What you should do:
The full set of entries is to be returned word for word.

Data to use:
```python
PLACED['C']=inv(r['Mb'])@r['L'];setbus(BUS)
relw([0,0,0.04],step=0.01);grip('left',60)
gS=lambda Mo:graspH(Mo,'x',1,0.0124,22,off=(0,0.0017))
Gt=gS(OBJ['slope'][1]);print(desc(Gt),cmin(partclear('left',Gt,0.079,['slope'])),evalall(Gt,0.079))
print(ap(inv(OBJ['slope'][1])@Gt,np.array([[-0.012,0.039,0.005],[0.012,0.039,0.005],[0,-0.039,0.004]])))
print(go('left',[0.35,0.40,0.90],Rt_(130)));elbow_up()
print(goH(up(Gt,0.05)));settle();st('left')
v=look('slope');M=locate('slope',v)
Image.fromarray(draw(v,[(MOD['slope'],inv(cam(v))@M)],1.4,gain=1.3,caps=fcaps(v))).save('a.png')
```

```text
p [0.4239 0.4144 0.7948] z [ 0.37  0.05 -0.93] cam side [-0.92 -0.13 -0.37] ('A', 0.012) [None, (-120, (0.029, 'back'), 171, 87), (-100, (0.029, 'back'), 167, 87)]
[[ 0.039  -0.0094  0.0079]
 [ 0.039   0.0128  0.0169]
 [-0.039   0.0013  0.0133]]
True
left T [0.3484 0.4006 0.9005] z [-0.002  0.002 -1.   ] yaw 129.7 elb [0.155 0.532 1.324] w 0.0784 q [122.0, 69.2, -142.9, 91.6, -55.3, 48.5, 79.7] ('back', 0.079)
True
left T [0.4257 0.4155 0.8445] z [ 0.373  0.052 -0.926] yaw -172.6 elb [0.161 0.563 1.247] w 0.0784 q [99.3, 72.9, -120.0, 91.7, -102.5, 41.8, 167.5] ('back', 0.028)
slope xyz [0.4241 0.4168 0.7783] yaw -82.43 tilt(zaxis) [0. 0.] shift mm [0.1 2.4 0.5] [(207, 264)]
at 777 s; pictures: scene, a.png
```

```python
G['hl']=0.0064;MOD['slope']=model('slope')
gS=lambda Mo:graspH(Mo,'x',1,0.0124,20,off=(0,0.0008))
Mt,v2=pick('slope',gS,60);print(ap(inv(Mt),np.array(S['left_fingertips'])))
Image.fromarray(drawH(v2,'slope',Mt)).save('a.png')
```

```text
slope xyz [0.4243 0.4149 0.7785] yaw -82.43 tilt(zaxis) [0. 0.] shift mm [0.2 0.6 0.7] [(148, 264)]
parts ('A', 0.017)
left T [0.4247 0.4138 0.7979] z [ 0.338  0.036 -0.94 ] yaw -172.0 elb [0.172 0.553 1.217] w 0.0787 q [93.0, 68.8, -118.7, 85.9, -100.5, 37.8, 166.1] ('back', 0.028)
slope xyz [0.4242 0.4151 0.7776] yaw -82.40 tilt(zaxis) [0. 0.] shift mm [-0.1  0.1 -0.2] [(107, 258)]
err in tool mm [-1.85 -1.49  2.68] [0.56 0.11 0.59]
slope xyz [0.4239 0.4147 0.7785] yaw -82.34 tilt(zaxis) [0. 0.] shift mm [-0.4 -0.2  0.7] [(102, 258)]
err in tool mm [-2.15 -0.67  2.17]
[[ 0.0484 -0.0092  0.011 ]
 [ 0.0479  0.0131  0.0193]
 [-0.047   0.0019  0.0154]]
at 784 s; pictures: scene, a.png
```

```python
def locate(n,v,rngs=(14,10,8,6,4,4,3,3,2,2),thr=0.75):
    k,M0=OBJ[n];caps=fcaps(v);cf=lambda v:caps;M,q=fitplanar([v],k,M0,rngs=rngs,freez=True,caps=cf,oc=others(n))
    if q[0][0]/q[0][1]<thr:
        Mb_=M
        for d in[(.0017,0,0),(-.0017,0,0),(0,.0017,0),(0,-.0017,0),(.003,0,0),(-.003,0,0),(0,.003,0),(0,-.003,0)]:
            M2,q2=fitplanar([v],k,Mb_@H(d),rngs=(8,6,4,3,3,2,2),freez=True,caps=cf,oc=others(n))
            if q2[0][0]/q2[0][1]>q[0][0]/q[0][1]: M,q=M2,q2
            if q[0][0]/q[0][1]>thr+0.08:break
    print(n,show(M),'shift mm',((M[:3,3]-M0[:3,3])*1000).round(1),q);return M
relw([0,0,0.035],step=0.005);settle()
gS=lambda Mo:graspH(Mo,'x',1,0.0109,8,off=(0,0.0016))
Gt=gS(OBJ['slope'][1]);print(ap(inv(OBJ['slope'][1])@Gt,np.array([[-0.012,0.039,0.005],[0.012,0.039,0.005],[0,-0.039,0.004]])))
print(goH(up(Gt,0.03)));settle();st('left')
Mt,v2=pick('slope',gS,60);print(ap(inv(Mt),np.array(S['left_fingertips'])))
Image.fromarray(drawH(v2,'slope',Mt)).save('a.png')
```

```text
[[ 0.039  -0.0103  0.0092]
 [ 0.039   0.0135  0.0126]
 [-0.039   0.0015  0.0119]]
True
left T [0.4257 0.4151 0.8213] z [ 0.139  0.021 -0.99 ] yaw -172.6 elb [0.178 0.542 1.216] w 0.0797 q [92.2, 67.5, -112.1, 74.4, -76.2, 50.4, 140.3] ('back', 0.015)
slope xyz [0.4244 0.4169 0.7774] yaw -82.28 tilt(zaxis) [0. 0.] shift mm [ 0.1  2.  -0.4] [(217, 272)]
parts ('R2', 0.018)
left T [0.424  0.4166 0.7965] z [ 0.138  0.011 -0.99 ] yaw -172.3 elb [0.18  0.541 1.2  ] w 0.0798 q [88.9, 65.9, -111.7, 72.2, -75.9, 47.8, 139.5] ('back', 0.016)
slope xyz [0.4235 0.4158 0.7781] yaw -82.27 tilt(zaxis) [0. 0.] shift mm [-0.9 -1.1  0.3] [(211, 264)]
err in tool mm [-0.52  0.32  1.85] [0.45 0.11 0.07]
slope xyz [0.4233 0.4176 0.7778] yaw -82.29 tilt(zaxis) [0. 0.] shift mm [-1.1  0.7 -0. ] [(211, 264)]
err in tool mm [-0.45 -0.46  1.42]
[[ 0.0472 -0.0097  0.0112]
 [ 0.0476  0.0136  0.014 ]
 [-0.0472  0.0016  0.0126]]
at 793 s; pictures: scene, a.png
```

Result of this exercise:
```python
PLACED['C']=inv(r['Mb'])@r['L'];setbus(BUS)
relw([0,0,0.04],step=0.01);grip('left',60)
gS=lambda Mo:graspH(Mo,'x',1,0.0124,22,off=(0,0.0017))
Gt=gS(OBJ['slope'][1]);print(desc(Gt),cmin(partclear('left',Gt,0.079,['slope'])),evalall(Gt,0.079))
print(ap(inv(OBJ['slope'][1])@Gt,np.array([[-0.012,0.039,0.005],[0.012,0.039,0.005],[0,-0.039,0.004]])))
print(go('left',[0.35,0.40,0.90],Rt_(130)));elbow_up()
print(goH(up(Gt,0.05)));settle();st('left')
v=look('slope');M=locate('slope',v)
Image.fromarray(draw(v,[(MOD['slope'],inv(cam(v))@M)],1.4,gain=1.3,caps=fcaps(v))).save('a.png')
```

```text
p [0.4239 0.4144 0.7948] z [ 0.37  0.05 -0.93] cam side [-0.92 -0.13 -0.37] ('A', 0.012) [None, (-120, (0.029, 'back'), 171, 87), (-100, (0.029, 'back'), 167, 87)]
[[ 0.039  -0.0094  0.0079]
 [ 0.039   0.0128  0.0169]
 [-0.039   0.0013  0.0133]]
True
left T [0.3484 0.4006 0.9005] z [-0.002  0.002 -1.   ] yaw 129.7 elb [0.155 0.532 1.324] w 0.0784 q [122.0, 69.2, -142.9, 91.6, -55.3, 48.5, 79.7] ('back', 0.079)
True
left T [0.4257 0.4155 0.8445] z [ 0.373  0.052 -0.926] yaw -172.6 elb [0.161 0.563 1.247] w 0.0784 q [99.3, 72.9, -120.0, 91.7, -102.5, 41.8, 167.5] ('back', 0.028)
slope xyz [0.4241 0.4168 0.7783] yaw -82.43 tilt(zaxis) [0. 0.] shift mm [0.1 2.4 0.5] [(207, 264)]
at 777 s; pictures: scene, a.png
```

```python
G['hl']=0.0064;MOD['slope']=model('slope')
gS=lambda Mo:graspH(Mo,'x',1,0.0124,20,off=(0,0.0008))
Mt,v2=pick('slope',gS,60);print(ap(inv(Mt),np.array(S['left_fingertips'])))
Image.fromarray(drawH(v2,'slope',Mt)).save('a.png')
```

```text
slope xyz [0.4243 0.4149 0.7785] yaw -82.43 tilt(zaxis) [0. 0.] shift mm [0.2 0.6 0.7] [(148, 264)]
parts ('A', 0.017)
left T [0.4247 0.4138 0.7979] z [ 0.338  0.036 -0.94 ] yaw -172.0 elb [0.172 0.553 1.217] w 0.0787 q [93.0, 68.8, -118.7, 85.9, -100.5, 37.8, 166.1] ('back', 0.028)
slope xyz [0.4242 0.4151 0.7776] yaw -82.40 tilt(zaxis) [0. 0.] shift mm [-0.1  0.1 -0.2] [(107, 258)]
err in tool mm [-1.85 -1.49  2.68] [0.56 0.11 0.59]
slope xyz [0.4239 0.4147 0.7785] yaw -82.34 tilt(zaxis) [0. 0.] shift mm [-0.4 -0.2  0.7] [(102, 258)]
err in tool mm [-2.15 -0.67  2.17]
[[ 0.0484 -0.0092  0.011 ]
 [ 0.0479  0.0131  0.0193]
 [-0.047   0.0019  0.0154]]
at 784 s; pictures: scene, a.png
```

```python
def locate(n,v,rngs=(14,10,8,6,4,4,3,3,2,2),thr=0.75):
    k,M0=OBJ[n];caps=fcaps(v);cf=lambda v:caps;M,q=fitplanar([v],k,M0,rngs=rngs,freez=True,caps=cf,oc=others(n))
    if q[0][0]/q[0][1]<thr:
        Mb_=M
        for d in[(.0017,0,0),(-.0017,0,0),(0,.0017,0),(0,-.0017,0),(.003,0,0),(-.003,0,0),(0,.003,0),(0,-.003,0)]:
            M2,q2=fitplanar([v],k,Mb_@H(d),rngs=(8,6,4,3,3,2,2),freez=True,caps=cf,oc=others(n))
            if q2[0][0]/q2[0][1]>q[0][0]/q[0][1]: M,q=M2,q2
            if q[0][0]/q[0][1]>thr+0.08:break
    print(n,show(M),'shift mm',((M[:3,3]-M0[:3,3])*1000).round(1),q);return M
relw([0,0,0.035],step=0.005);settle()
gS=lambda Mo:graspH(Mo,'x',1,0.0109,8,off=(0,0.0016))
Gt=gS(OBJ['slope'][1]);print(ap(inv(OBJ['slope'][1])@Gt,np.array([[-0.012,0.039,0.005],[0.012,0.039,0.005],[0,-0.039,0.004]])))
print(goH(up(Gt,0.03)));settle();st('left')
Mt,v2=pick('slope',gS,60);print(ap(inv(Mt),np.array(S['left_fingertips'])))
Image.fromarray(drawH(v2,'slope',Mt)).save('a.png')
```

```text
[[ 0.039  -0.0103  0.0092]
 [ 0.039   0.0135  0.0126]
 [-0.039   0.0015  0.0119]]
True
left T [0.4257 0.4151 0.8213] z [ 0.139  0.021 -0.99 ] yaw -172.6 elb [0.178 0.542 1.216] w 0.0797 q [92.2, 67.5, -112.1, 74.4, -76.2, 50.4, 140.3] ('back', 0.015)
slope xyz [0.4244 0.4169 0.7774] yaw -82.28 tilt(zaxis) [0. 0.] shift mm [ 0.1  2.  -0.4] [(217, 272)]
parts ('R2', 0.018)
left T [0.424  0.4166 0.7965] z [ 0.138  0.011 -0.99 ] yaw -172.3 elb [0.18  0.541 1.2  ] w 0.0798 q [88.9, 65.9, -111.7, 72.2, -75.9, 47.8, 139.5] ('back', 0.016)
slope xyz [0.4235 0.4158 0.7781] yaw -82.27 tilt(zaxis) [0. 0.] shift mm [-0.9 -1.1  0.3] [(211, 264)]
err in tool mm [-0.52  0.32  1.85] [0.45 0.11 0.07]
slope xyz [0.4233 0.4176 0.7778] yaw -82.29 tilt(zaxis) [0. 0.] shift mm [-1.1  0.7 -0. ] [(211, 264)]
err in tool mm [-0.45 -0.46  1.42]
[[ 0.0472 -0.0097  0.0112]
 [ 0.0476  0.0136  0.014 ]
 [-0.0472  0.0016  0.0126]]
at 793 s; pictures: scene, a.png
```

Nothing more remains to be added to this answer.